2.2.3 Such support must be provided by other beliefs that lend credibility to the initial moral belief.

Beliefs must be based on other beliefs if we want them to be justified. The first beliefs are used as evidence for the conclusion-beliefs. Or? There does appear to be exceptions. Simple sense perception, through sight and hearing for instance, might give us direct knowledge not based on other beliefs. Something fundamental on which further knowledge can be based. (There are other interesting views on knowledge, chiefly coherentism, that denies this. These views, however, run into other problems, and in the interest of brevity I will not deal with them here).

This premise is where non-value related knowledge tends to escape versions of the regress argument aimed at global scepticism. When it comes to non-value related forms of knowledge, it is often held to start with our senses or some other form of basic intuition. Things we “just know”. This works because most people are quite inclined to trust these immediate impressions. Or at least more inclined to trust them than they are to trust a sceptical argument. The option is less obvious when it comes to value than when it comes to knowledge in general. People rarely have the same trust in their value-intuitions as in what they can see, hear, and touch.

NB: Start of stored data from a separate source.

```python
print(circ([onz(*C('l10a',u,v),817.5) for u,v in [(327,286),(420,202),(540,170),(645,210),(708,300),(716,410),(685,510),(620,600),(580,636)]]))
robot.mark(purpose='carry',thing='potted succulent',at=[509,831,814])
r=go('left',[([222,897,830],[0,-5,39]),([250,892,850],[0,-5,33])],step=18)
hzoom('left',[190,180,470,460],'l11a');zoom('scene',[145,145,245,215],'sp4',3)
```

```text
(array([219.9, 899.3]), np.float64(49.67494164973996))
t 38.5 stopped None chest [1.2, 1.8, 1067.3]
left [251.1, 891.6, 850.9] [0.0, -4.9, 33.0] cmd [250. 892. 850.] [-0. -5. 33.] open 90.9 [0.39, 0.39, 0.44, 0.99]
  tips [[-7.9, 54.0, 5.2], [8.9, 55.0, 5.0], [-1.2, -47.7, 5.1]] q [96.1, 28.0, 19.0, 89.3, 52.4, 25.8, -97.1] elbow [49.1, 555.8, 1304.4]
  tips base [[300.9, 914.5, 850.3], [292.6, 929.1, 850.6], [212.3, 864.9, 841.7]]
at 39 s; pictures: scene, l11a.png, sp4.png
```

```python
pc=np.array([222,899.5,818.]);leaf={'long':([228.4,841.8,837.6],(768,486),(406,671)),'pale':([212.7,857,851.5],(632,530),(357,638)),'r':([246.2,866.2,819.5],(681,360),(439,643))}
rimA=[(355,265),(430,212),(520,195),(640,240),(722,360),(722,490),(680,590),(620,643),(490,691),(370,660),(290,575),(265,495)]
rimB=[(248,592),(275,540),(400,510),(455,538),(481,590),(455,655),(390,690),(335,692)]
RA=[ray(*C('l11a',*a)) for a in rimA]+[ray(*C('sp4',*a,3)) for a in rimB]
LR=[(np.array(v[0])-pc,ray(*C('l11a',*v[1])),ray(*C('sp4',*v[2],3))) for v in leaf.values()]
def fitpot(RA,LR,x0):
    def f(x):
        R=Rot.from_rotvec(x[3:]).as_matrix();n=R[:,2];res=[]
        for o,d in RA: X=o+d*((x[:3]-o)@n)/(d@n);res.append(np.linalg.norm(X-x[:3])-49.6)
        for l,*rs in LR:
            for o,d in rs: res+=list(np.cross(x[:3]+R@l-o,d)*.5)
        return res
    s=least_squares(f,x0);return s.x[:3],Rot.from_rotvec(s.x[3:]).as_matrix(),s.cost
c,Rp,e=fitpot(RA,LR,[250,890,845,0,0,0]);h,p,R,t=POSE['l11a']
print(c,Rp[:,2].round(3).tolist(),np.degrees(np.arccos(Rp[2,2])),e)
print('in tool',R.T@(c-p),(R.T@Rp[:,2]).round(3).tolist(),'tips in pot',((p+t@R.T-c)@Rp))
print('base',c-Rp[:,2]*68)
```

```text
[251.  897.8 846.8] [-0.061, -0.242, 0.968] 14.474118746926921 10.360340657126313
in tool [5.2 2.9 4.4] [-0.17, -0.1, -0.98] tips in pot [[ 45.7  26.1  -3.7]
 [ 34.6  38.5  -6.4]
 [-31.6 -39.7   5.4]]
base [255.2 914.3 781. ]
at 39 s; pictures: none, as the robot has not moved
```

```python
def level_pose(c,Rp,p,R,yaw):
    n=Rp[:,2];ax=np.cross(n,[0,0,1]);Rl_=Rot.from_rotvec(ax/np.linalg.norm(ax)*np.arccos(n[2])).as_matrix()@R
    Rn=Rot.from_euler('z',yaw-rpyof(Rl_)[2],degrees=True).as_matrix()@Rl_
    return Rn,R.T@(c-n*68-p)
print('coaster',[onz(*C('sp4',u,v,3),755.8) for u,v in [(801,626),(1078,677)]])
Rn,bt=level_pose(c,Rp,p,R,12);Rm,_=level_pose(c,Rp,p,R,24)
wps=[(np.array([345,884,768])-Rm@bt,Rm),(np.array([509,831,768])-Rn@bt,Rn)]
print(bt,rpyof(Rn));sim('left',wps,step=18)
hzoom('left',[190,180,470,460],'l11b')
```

Even so, that we can “just know” things, or that some statements are self- evident as in being evidence for itself, is also a possibility when it comes to values32. Numerous philosophers have argued for this. The position is called “epistemological intuitionism about value”. It should be distinguished from the more general school of intuitionistic ethics. Many philosophers such as Sidgwick, Moore and Ross belonged to this school, and it dominated Anglo-Saxon philosophy during the beginning of the twentieth century33. Though the intuitionists also accepted the epistemological intuitionist thesis, the acceptance of that thesis does not require one to accept the rest of the intuitionist school of ethics34.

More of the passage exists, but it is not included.